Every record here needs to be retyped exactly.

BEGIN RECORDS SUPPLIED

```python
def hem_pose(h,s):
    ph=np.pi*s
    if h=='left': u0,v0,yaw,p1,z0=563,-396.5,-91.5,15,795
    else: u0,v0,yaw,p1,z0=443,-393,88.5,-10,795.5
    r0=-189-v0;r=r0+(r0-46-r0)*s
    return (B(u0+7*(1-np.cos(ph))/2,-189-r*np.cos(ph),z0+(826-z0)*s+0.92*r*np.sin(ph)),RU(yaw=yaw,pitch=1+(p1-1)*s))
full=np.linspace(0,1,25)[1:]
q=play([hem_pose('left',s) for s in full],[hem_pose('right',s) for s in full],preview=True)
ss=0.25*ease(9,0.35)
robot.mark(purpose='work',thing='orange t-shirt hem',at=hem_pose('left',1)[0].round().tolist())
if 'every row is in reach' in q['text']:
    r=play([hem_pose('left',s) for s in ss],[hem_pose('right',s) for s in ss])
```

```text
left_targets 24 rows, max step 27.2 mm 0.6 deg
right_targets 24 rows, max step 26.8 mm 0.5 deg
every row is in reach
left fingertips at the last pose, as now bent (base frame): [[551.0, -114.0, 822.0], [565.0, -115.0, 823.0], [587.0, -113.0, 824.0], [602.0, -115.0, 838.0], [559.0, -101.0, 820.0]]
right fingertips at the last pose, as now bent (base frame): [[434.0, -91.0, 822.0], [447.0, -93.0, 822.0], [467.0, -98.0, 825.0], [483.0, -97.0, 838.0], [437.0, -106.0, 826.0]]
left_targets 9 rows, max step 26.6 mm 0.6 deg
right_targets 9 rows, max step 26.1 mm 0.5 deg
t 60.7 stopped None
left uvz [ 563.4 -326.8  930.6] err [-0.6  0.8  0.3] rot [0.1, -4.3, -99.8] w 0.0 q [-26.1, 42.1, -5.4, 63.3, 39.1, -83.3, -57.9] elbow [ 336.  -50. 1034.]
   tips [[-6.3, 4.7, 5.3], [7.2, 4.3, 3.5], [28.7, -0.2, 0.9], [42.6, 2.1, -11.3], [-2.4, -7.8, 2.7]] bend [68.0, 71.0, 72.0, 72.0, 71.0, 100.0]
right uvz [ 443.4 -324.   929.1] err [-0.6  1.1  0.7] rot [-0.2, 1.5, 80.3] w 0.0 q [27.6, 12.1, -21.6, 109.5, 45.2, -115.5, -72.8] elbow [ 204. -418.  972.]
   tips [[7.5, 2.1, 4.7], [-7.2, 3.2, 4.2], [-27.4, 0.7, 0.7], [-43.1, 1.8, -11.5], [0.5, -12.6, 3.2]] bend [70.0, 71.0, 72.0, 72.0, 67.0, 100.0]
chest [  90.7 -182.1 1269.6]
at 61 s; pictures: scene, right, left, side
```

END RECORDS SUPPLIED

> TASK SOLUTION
```python
def hem_pose(h,s):
    ph=np.pi*s
    if h=='left': u0,v0,yaw,p1,z0=563,-396.5,-91.5,15,795
    else: u0,v0,yaw,p1,z0=443,-393,88.5,-10,795.5
    r0=-189-v0;r=r0+(r0-46-r0)*s
    return (B(u0+7*(1-np.cos(ph))/2,-189-r*np.cos(ph),z0+(826-z0)*s+0.92*r*np.sin(ph)),RU(yaw=yaw,pitch=1+(p1-1)*s))
full=np.linspace(0,1,25)[1:]
q=play([hem_pose('left',s) for s in full],[hem_pose('right',s) for s in full],preview=True)
ss=0.25*ease(9,0.35)
robot.mark(purpose='work',thing='orange t-shirt hem',at=hem_pose('left',1)[0].round().tolist())
if 'every row is in reach' in q['text']:
    r=play([hem_pose('left',s) for s in ss],[hem_pose('right',s) for s in ss])
```

```text
left_targets 24 rows, max step 27.2 mm 0.6 deg
right_targets 24 rows, max step 26.8 mm 0.5 deg
every row is in reach
left fingertips at the last pose, as now bent (base frame): [[551.0, -114.0, 822.0], [565.0, -115.0, 823.0], [587.0, -113.0, 824.0], [602.0, -115.0, 838.0], [559.0, -101.0, 820.0]]
right fingertips at the last pose, as now bent (base frame): [[434.0, -91.0, 822.0], [447.0, -93.0, 822.0], [467.0, -98.0, 825.0], [483.0, -97.0, 838.0], [437.0, -106.0, 826.0]]
left_targets 9 rows, max step 26.6 mm 0.6 deg
right_targets 9 rows, max step 26.1 mm 0.5 deg
t 60.7 stopped None
left uvz [ 563.4 -326.8  930.6] err [-0.6  0.8  0.3] rot [0.1, -4.3, -99.8] w 0.0 q [-26.1, 42.1, -5.4, 63.3, 39.1, -83.3, -57.9] elbow [ 336.  -50. 1034.]
   tips [[-6.3, 4.7, 5.3], [7.2, 4.3, 3.5], [28.7, -0.2, 0.9], [42.6, 2.1, -11.3], [-2.4, -7.8, 2.7]] bend [68.0, 71.0, 72.0, 72.0, 71.0, 100.0]
right uvz [ 443.4 -324.   929.1] err [-0.6  1.1  0.7] rot [-0.2, 1.5, 80.3] w 0.0 q [27.6, 12.1, -21.6, 109.5, 45.2, -115.5, -72.8] elbow [ 204. -418.  972.]
   tips [[7.5, 2.1, 4.7], [-7.2, 3.2, 4.2], [-27.4, 0.7, 0.7], [-43.1, 1.8, -11.5], [0.5, -12.6, 3.2]] bend [70.0, 71.0, 72.0, 72.0, 67.0, 100.0]
chest [  90.7 -182.1 1269.6]
at 61 s; pictures: scene, right, left, side
```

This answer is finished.